PROFINET and EtherNet/IP: Real-Time Control

PROFINET (Siemens, widely adopted in European automation) and EtherNet/IP (Rockwell/Allen-Bradley, dominant in North America) both run on standard Ethernet hardware but use deterministic scheduling to achieve real-time control loop timing.

PROFINET IRT (Isochronous Real-Time) achieves cycle times under 1ms with jitter under 1μs — necessary for synchronised motion control. This requires managed switches that support PROFINET’s time-aware scheduling.

EtherNet/IP uses the Common Industrial Protocol (CIP) over TCP for explicit messaging and configuration, and over UDP multicast for I/O (implicit messaging). CIP’s object model provides structured device descriptions that go beyond raw registers.

Both protocols are well-suited for hard real-time control loops: robot arms, CNC machines, synchronised production lines. Neither is designed for cloud connectivity — they’re LAN protocols for deterministic control, not data integration.

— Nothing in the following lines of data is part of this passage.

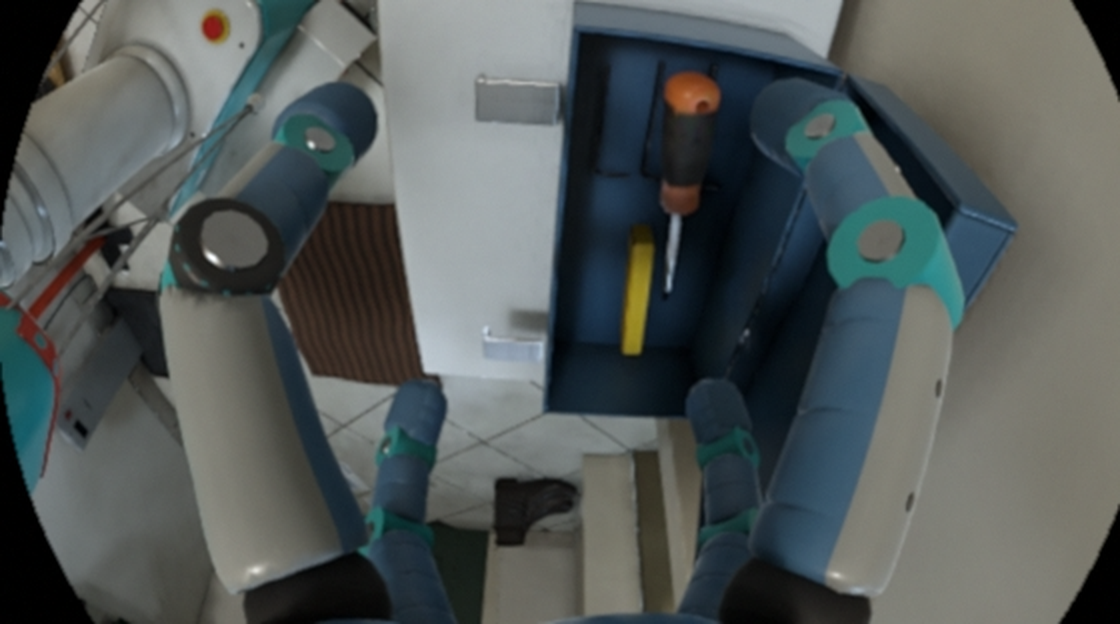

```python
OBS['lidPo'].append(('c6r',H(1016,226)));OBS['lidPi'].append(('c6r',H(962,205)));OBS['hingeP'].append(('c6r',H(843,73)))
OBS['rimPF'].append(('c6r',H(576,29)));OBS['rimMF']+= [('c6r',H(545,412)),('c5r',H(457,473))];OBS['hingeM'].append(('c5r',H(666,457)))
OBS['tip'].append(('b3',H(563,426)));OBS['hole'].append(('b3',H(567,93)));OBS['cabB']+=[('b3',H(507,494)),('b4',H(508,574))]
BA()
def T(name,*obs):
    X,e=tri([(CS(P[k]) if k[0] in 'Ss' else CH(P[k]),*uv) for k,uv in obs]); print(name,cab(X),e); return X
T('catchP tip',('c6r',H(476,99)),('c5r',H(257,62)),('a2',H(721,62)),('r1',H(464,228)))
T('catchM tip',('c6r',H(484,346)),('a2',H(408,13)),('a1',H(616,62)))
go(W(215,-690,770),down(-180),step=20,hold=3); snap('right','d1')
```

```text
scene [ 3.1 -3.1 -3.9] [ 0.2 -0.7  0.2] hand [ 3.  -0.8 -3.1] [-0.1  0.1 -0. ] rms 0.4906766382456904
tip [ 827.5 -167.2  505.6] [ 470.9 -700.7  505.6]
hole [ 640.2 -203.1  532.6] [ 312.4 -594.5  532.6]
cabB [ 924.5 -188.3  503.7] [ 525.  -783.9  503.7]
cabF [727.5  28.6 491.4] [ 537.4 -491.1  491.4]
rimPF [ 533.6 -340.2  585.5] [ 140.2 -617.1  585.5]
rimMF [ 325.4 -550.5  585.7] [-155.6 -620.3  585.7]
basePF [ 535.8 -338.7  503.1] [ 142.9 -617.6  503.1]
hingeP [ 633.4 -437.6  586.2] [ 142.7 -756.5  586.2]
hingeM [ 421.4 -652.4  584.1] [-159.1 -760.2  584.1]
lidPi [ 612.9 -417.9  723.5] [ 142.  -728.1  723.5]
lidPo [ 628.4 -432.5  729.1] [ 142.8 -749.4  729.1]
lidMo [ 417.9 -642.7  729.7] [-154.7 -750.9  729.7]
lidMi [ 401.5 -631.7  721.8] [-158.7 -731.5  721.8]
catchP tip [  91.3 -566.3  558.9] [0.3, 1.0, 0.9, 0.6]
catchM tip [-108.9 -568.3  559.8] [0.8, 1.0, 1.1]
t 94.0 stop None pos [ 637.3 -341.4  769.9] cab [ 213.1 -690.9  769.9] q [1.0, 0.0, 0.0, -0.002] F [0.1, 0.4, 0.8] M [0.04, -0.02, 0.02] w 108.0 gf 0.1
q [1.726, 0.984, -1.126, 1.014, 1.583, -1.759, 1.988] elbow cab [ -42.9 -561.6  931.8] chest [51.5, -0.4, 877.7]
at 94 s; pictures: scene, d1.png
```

OPC-UA: The Convergence Standard

OPC-UA (Unified Architecture) was designed specifically to solve the integration problem that Modbus and field bus protocols created. It’s increasingly mandatory for new industrial deployments in Europe, including those procured by UK manufacturers following IEC 62541 specifications.

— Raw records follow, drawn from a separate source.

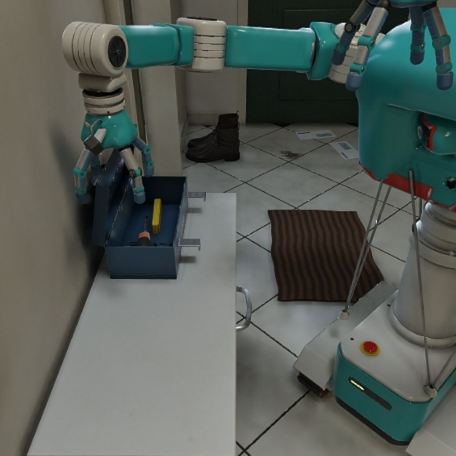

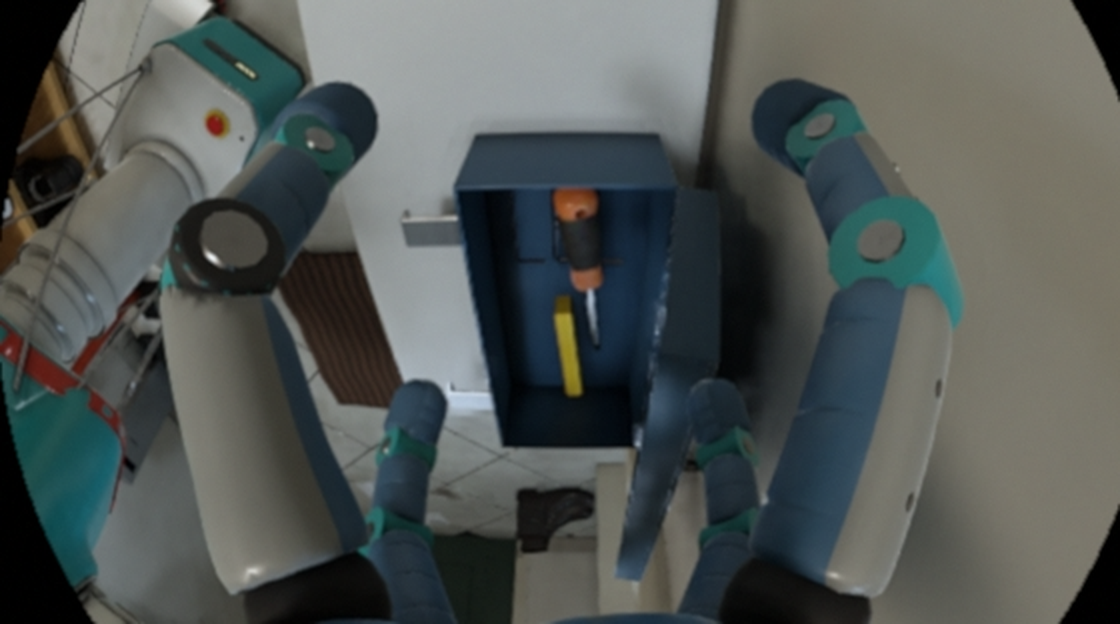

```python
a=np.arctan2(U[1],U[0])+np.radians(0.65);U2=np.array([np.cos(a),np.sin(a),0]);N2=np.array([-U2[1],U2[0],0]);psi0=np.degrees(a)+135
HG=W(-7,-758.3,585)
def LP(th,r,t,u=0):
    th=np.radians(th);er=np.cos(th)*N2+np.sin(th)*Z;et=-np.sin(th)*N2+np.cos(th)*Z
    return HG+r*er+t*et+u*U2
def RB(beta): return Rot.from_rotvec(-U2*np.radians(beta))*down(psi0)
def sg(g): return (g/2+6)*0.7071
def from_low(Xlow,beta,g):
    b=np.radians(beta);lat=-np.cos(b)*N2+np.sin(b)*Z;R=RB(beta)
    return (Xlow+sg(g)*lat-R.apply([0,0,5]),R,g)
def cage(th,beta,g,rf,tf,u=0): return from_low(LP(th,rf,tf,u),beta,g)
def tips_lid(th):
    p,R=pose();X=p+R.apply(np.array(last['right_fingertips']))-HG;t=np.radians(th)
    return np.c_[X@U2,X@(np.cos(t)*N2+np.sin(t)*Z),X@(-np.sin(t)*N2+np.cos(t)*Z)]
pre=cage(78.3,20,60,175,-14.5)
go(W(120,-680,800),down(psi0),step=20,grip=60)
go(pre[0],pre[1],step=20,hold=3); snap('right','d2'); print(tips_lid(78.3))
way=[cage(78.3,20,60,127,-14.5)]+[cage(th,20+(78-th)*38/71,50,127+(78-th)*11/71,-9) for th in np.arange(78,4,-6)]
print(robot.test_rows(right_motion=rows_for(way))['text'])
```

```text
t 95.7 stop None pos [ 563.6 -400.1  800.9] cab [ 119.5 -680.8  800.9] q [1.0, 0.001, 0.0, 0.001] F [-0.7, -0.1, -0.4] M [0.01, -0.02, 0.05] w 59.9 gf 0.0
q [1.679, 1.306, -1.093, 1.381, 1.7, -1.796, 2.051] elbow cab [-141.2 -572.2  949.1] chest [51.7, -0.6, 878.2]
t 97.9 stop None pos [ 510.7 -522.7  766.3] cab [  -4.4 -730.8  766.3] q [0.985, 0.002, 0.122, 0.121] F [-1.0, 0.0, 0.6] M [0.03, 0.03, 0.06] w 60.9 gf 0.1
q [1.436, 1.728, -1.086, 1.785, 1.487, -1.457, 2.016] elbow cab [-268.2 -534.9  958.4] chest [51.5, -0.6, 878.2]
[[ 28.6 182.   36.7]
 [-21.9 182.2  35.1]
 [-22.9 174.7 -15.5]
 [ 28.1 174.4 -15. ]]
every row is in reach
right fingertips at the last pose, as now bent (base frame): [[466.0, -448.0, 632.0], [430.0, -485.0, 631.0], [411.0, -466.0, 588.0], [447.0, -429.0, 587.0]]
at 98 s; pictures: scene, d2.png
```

Key differentiators: the information model means data isn’t raw registers — it’s typed, named nodes in a browsable address space. A device describes itself semantically: Temperature_Sensor_1.CurrentValue with units, engineering range, and timestamp. Security is built in from the ground up — mutual X.509 certificate authentication and TLS encryption are mandatory, not optional add-ons. Transport is flexible, running over TCP binary (lowest overhead), HTTPS, or MQTT. And companion specifications mean industry consortia have defined OPC-UA models for robotics, CNC, plastic moulding, and dozens of other verticals — devices from different vendors that implement the same companion spec can exchange data without custom integration work.

OPC-UA Pub/Sub over MQTT is the bridge that modern IIoT architectures use to get OPC-UA semantic data into cloud platforms. The PLC exposes data via OPC-UA; a local broker translates to MQTT topics; Azure IoT Hub or AWS IoT Core receives structured messages.

Brownfield vs Greenfield

Brownfield deployments (existing equipment you can’t replace) require a protocol gateway strategy. Inventory all field devices and their native protocols. Deploy protocol gateways — Kepware, Prosys, or open-source node-red-contrib-opcua — to translate Modbus/PROFINET to OPC-UA. Use OPC-UA as the northbound interface from the edge to the cloud.

Greenfield deployments (new equipment selection) should specify OPC-UA as a mandatory requirement. Most PLC vendors (Siemens, Rockwell, Beckhoff, B&R) support OPC-UA servers natively in current firmware. Beckhoff’s TwinCAT and B&R’s Automation Studio have particularly strong OPC-UA implementations.

A practical greenfield stack: PLCs and drives with native OPC-UA servers, edge gateway running EMQX with OPC-UA pub/sub ingestion, MQTT transport to cloud IoT platform, and InfluxDB or TimescaleDB for time-series storage.

Where MQTT Fits

MQTT isn’t an industrial control protocol — it has no real-time guarantees and no semantic data model. Its role in IIoT is as the northbound transport layer: after OPC-UA or a gateway aggregates and structures field device data, MQTT carries it to the cloud efficiently. The MQTT Sparkplug B specification adds a standardised payload format (protobuf-encoded device data with birth/death certificates) that solves the “no semantics” problem for MQTT-based IIoT pipelines.

The Bottom Line

There’s no single industrial IoT protocol that rules them all — the stack is layers. Real-time control stays on PROFINET or EtherNet/IP. Brownfield data collection runs through Modbus gateways. OPC-UA provides the semantic integration layer and the northbound API. MQTT carries structured data to the cloud. Design for this layered reality rather than trying to replace the field bus with a cloud protocol.